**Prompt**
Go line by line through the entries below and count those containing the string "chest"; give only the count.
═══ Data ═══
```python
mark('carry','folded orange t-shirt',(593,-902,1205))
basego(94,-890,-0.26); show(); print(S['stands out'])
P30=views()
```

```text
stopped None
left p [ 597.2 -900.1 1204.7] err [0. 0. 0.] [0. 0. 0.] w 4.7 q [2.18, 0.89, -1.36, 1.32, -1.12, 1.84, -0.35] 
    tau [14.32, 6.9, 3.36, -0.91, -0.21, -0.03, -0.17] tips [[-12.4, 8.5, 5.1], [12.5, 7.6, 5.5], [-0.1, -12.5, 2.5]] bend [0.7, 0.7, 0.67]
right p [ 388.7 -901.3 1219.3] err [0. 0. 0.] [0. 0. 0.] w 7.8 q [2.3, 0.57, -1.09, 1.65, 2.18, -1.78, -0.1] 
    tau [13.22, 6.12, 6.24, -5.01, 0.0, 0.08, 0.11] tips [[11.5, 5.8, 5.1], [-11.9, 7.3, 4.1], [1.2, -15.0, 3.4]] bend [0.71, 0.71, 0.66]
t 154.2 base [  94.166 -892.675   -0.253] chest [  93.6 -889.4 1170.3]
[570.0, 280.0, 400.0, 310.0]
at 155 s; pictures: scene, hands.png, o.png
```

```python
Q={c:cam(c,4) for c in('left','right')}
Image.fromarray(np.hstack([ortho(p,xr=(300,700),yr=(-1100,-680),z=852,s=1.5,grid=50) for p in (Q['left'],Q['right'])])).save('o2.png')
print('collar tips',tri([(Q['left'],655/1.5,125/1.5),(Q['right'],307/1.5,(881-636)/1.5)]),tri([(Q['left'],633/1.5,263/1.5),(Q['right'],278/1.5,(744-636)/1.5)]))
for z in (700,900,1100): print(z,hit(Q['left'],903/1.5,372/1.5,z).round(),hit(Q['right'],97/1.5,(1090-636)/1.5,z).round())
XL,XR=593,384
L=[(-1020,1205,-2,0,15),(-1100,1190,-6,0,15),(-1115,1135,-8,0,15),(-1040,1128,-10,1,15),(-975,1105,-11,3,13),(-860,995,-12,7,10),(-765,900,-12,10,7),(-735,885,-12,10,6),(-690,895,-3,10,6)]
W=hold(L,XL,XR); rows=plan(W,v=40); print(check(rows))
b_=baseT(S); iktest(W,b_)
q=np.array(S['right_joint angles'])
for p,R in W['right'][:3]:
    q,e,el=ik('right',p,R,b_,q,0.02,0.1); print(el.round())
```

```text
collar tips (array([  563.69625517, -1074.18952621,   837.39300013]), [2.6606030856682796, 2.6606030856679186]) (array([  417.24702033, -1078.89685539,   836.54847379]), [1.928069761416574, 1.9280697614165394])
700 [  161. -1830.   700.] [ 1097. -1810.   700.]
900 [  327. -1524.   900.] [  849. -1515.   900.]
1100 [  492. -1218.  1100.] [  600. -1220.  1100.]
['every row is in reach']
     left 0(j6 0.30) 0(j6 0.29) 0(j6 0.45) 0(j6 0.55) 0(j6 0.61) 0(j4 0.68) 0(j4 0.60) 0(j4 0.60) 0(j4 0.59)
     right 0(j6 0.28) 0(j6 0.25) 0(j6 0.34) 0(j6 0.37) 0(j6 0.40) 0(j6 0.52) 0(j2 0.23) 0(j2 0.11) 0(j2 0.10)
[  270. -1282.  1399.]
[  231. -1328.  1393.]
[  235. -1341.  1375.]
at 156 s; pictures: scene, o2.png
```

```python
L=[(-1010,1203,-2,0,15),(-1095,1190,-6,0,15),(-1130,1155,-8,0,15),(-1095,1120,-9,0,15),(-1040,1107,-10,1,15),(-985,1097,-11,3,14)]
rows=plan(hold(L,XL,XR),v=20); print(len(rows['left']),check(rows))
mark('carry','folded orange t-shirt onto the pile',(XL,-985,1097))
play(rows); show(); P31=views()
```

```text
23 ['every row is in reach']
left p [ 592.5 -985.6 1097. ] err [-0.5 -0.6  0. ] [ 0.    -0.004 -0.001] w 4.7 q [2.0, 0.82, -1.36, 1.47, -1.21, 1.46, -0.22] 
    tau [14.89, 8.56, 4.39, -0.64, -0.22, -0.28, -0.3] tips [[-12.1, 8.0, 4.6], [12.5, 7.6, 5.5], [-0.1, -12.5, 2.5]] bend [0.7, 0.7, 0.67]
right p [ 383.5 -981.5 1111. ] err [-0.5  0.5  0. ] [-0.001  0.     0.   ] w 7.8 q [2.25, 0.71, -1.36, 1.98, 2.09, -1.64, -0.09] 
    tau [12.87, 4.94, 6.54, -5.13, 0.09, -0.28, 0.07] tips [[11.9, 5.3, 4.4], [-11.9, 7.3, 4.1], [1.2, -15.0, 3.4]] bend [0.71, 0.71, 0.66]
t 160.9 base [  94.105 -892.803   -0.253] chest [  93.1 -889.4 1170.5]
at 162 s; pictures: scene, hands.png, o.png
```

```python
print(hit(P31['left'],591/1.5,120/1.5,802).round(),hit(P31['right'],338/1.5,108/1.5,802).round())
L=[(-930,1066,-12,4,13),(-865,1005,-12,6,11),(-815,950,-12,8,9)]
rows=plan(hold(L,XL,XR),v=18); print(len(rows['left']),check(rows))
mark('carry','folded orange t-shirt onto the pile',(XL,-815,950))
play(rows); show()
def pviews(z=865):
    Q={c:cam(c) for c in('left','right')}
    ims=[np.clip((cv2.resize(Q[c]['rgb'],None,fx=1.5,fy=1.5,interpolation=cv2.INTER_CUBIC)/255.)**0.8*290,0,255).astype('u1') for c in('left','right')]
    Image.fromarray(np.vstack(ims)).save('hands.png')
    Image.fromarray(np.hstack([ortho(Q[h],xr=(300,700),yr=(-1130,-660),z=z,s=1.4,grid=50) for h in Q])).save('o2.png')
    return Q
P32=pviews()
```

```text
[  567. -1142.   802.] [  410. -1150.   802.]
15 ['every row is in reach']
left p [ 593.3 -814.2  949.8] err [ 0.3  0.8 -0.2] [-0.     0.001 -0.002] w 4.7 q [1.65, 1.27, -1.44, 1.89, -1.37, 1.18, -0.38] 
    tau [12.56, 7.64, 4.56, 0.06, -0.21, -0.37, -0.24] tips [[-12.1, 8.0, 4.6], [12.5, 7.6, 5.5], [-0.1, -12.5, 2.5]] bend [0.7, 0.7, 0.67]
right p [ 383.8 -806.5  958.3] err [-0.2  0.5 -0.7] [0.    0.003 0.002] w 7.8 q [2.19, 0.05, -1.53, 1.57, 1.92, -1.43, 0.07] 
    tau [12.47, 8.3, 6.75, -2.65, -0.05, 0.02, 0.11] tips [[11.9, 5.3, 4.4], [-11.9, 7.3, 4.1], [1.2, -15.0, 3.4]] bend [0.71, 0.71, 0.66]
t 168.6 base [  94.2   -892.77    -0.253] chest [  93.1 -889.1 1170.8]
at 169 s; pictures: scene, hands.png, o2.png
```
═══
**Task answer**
3